J’ai écrit avant tout dans un souci de compréhension et de dignité. Je voulais respecter ces femmes, respecter ce qu’elles avaient été, ne pas les éclairer de façon crue. Comme c’était pour moi un livre sur le temps et que je n’avais pas d’échéance à respecter, je me suis sentie très libre dans ma manière de l’écrire. Liberté dans la construction et liberté dans la langue aussi ; parfois des mots en créole me venaient et comme ils me semblaient plus justes, je les conservais. Je souhaitais articuler trois temporalités : celle du fait divers, qui est celle de Chahinez, celle de l’effacement complet qui est celle d’Emma, et le temps de la mémoire floue, marécageuse, qui est la mienne. Il me fallait les regarder, les mettre à plat, les écrire.
Vous avez écrit une douzaine de livres. Quel est le fil rouge qui court à travers ces ouvrages, si différents soient-ils ?
Merci pour cette question. J’y répondrai en deux parties. J’ai toujours été très intéressée par la structure. Beaucoup de mes idées de livres sont nées à partir d’une envie de structure. Mon premier roman par exemple, j’ai rêvé de l’écrire en commençant par le mot « pourtant », et c’est ce que j’ai fait. Le mot « pourtant » fait référence au fait qu’il s’est passé des choses avant que ne commence la narration. Donc imaginer une structure et la langue qu’on va mettre au service de cette structure est le premier fil rouge. Quant à la matière, je dirais que je m’intéresse surtout aux rapports inégaux entre les êtres. Il y a tant de formes que prend l’inégalité : inégalité dans l’histoire, inégalité de la naissance, inégalité de hasard…
Je suis née de grands-parents qui ont connu la plantation à l’ère coloniale, et ma famille est sortie de la pauvreté à la génération de mes propres parents. Ma mère est une des premières de son village à réussir le brevet, dans des conditions économiques et familiales très difficiles. C’est cela certainement qui me rend particulièrement sensible à ces questions d’inégalité.
Pour finir, j’ai envie de vous demander si écrire ce livre vous a apporté de l’apaisement.
Je suis apaisée de l’avoir terminé, d’être arrivée au bout de ce chemin-là, ce dont je n’étais pas sûre en commençant.
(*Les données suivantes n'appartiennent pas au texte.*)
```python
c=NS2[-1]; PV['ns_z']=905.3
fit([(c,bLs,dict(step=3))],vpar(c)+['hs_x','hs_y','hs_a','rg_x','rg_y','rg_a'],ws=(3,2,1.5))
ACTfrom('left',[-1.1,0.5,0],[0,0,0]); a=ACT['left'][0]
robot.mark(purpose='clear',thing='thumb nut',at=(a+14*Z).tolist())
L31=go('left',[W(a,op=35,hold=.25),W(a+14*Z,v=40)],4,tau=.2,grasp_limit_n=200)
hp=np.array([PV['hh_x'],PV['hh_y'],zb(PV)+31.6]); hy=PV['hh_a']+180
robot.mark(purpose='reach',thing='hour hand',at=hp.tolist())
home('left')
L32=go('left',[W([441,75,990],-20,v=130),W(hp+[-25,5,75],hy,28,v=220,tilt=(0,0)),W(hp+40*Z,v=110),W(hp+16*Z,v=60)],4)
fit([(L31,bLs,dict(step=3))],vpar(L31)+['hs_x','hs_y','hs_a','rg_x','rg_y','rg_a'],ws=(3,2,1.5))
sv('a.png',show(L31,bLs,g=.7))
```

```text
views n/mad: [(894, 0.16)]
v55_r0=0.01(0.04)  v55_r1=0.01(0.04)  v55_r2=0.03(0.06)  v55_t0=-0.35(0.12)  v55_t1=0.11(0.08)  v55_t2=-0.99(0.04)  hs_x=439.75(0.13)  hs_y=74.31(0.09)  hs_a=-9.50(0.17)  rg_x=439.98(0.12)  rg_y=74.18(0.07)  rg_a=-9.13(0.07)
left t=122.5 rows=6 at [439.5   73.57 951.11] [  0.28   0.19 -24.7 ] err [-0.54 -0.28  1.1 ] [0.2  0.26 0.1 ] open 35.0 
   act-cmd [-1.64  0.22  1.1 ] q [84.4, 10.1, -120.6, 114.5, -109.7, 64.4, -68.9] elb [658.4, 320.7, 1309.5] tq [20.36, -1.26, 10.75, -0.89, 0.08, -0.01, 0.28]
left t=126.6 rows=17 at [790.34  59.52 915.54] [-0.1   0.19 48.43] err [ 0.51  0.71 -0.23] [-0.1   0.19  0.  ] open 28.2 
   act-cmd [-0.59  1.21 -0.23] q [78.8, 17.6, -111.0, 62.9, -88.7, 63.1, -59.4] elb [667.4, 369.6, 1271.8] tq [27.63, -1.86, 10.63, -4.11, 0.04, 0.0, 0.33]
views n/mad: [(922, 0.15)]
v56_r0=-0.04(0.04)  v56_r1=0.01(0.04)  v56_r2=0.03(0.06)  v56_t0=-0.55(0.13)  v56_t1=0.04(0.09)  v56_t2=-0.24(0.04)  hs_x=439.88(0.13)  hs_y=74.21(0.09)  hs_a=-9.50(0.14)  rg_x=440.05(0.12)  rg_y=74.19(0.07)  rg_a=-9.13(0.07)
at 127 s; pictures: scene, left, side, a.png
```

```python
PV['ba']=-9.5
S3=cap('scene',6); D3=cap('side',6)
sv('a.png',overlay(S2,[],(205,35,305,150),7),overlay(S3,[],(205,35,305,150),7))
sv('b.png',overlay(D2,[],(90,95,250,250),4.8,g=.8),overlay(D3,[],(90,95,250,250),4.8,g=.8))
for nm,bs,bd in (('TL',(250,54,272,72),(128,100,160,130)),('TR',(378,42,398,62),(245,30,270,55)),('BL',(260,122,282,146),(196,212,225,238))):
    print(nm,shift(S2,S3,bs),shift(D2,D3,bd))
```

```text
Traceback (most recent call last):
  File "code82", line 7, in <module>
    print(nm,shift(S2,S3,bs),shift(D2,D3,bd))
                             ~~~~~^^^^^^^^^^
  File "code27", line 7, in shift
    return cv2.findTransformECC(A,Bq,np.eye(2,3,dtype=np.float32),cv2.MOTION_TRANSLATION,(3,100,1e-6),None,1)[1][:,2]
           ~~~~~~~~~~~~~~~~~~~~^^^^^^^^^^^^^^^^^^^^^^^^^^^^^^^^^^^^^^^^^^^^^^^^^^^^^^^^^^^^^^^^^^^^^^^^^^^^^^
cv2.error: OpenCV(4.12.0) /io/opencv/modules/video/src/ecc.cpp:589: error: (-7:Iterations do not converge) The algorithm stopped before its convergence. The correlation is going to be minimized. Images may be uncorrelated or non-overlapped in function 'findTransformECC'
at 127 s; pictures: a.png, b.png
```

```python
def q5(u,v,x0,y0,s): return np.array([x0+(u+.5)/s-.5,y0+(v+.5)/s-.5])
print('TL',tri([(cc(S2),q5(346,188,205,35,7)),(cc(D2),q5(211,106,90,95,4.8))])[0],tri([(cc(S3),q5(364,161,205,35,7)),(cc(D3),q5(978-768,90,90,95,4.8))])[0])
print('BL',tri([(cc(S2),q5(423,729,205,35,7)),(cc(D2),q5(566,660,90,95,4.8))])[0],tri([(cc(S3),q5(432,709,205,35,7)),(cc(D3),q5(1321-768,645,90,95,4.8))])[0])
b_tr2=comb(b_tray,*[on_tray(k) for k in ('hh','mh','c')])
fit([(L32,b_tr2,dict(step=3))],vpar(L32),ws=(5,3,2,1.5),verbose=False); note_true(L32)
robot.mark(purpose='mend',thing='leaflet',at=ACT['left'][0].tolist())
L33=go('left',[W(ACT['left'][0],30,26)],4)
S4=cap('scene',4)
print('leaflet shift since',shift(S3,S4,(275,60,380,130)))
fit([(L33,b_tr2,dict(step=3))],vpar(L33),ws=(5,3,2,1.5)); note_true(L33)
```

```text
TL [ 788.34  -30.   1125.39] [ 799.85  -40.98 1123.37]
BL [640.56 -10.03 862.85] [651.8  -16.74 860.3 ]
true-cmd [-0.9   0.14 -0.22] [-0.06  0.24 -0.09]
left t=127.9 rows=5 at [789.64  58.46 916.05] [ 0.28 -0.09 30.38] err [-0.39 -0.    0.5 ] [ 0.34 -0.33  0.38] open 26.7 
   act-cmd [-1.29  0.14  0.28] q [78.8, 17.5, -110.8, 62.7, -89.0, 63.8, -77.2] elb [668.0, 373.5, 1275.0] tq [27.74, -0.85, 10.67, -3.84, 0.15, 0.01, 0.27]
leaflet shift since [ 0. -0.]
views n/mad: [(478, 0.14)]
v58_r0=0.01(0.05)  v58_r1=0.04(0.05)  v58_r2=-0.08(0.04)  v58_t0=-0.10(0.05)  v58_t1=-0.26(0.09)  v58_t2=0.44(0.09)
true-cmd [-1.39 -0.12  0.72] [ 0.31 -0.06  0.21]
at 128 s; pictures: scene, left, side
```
Mais l’achèvement d’un livre et sa publication provoquent comme une ouverture vers autre chose. Un barrage cède, d’autres paroles que la mienne sont dites, une conversation s’engage et continue… La littérature est là, elle traverse le temps. Le livre attend qu’on le lise, tranquillement. Une lectrice m’a dit ça l’autre jour en librairie : j’ai acheté votre livre mais il est encore trop tôt pour moi de le lire. Il m’attend.
La Nuit au cœur de Nathacha Appanah, Gallimard, 2025, 285 p.